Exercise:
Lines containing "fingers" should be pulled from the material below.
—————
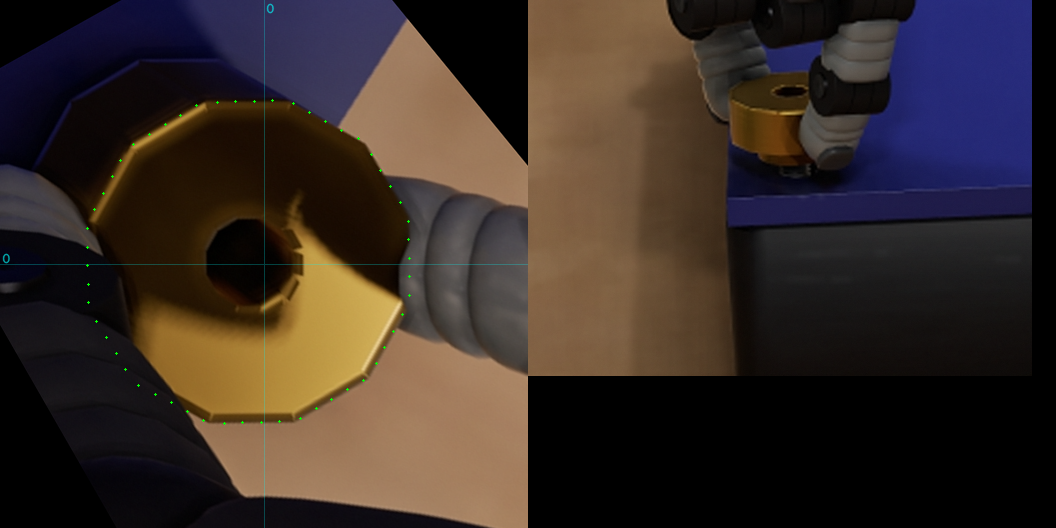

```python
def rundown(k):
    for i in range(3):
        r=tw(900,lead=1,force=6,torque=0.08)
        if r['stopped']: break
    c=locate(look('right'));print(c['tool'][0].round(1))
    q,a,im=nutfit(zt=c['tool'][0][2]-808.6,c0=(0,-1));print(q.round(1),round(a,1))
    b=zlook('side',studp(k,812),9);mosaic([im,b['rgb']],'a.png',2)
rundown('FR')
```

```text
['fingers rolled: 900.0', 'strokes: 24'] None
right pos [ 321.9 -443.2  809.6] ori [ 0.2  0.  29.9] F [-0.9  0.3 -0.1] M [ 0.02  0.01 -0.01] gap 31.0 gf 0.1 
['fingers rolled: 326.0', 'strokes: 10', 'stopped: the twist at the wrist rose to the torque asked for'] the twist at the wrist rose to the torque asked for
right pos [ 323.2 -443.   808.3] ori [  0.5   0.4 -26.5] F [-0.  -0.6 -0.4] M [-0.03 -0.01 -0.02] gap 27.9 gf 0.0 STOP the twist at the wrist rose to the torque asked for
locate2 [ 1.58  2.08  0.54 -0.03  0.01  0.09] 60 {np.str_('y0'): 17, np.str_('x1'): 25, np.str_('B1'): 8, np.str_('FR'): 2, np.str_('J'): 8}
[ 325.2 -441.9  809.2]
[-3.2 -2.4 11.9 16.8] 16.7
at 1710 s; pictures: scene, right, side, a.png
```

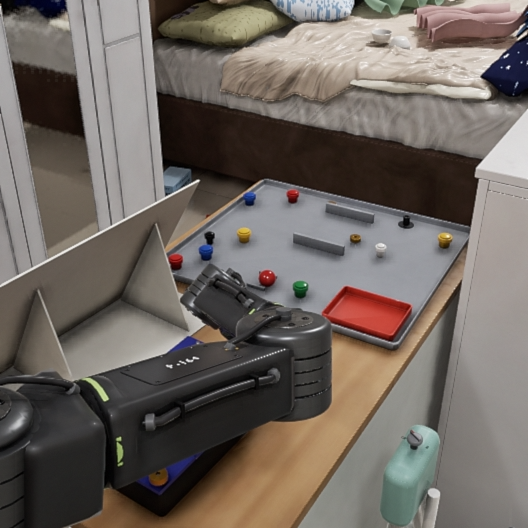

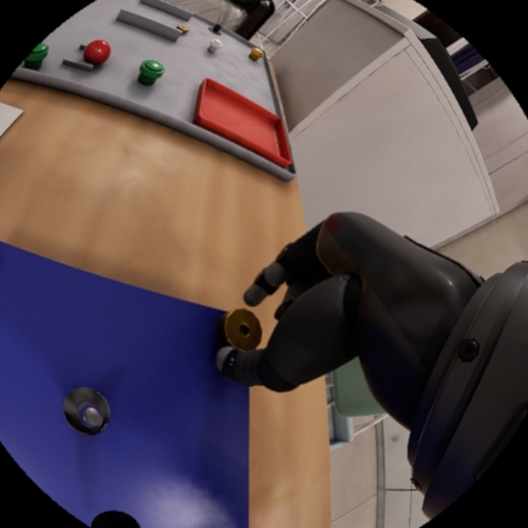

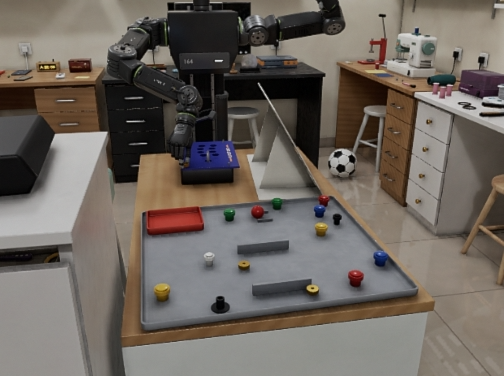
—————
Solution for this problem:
['fingers rolled: 900.0', 'strokes: 24'] None
['fingers rolled: 326.0', 'strokes: 10', 'stopped: the twist at the wrist rose to the torque asked for'] the twist at the wrist rose to the torque asked for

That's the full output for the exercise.